Breakfast: Chinese food is always good the next day for breakfast and it went well with the final leftovers from our Christmas Day brunch: Chinese Broccoli with Buckwheat, Onions, Baked Tofu and Latkes. Afterwards I got to work with a few small bowls of red fruits: Pomegranate and Cherries.
Daily Green Juice: Kale, Collards, Red Cabbage, Celery, Carrots, Ginger, Lemon
Dinner: It was on the “to-do” list: make Butternut Squash Lasagna with Brussels Sprouts, Tempeh Bacon Filling & Butternut Squash Béchamel, made by blending Butternut Squash with Cashew Cream and nutritional yeast (see recipe).
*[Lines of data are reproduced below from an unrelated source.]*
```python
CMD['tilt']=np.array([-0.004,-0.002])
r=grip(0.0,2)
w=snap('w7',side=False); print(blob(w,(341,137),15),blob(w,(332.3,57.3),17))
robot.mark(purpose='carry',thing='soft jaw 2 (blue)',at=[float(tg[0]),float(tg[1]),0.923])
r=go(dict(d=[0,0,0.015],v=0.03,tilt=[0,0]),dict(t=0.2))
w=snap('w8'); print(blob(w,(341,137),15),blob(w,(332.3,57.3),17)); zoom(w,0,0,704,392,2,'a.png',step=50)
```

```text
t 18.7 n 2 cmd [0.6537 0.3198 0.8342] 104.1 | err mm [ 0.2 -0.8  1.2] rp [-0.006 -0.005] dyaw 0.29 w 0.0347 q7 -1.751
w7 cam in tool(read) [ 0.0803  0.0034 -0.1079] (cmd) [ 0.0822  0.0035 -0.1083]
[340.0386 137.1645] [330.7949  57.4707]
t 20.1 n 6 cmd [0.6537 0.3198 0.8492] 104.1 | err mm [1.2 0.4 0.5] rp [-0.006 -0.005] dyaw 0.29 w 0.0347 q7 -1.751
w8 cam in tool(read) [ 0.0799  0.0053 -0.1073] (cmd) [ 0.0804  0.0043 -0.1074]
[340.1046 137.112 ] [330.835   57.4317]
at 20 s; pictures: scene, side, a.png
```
We had not had this scrumptious dish in a long while and Gary was going to make it for the Christmas feast but it didn’t happen until today. We had the ingredients and Gary took the time to make it for dinner. This time we had Kabocha squash instead which has a lovely sweet flavor and creamy texture. I tried to eat small forkfuls and chew slowly to make it last a long time. Still, it was gone quickly.
Next course consisted of Spicy Fieldroast Sausages in Spicy Marinara with Green Peppers. Did I say spicy? SPICY!
Later we each had a small bowl of So Delicious Coconut Milk Ice Cream and Apple Pie.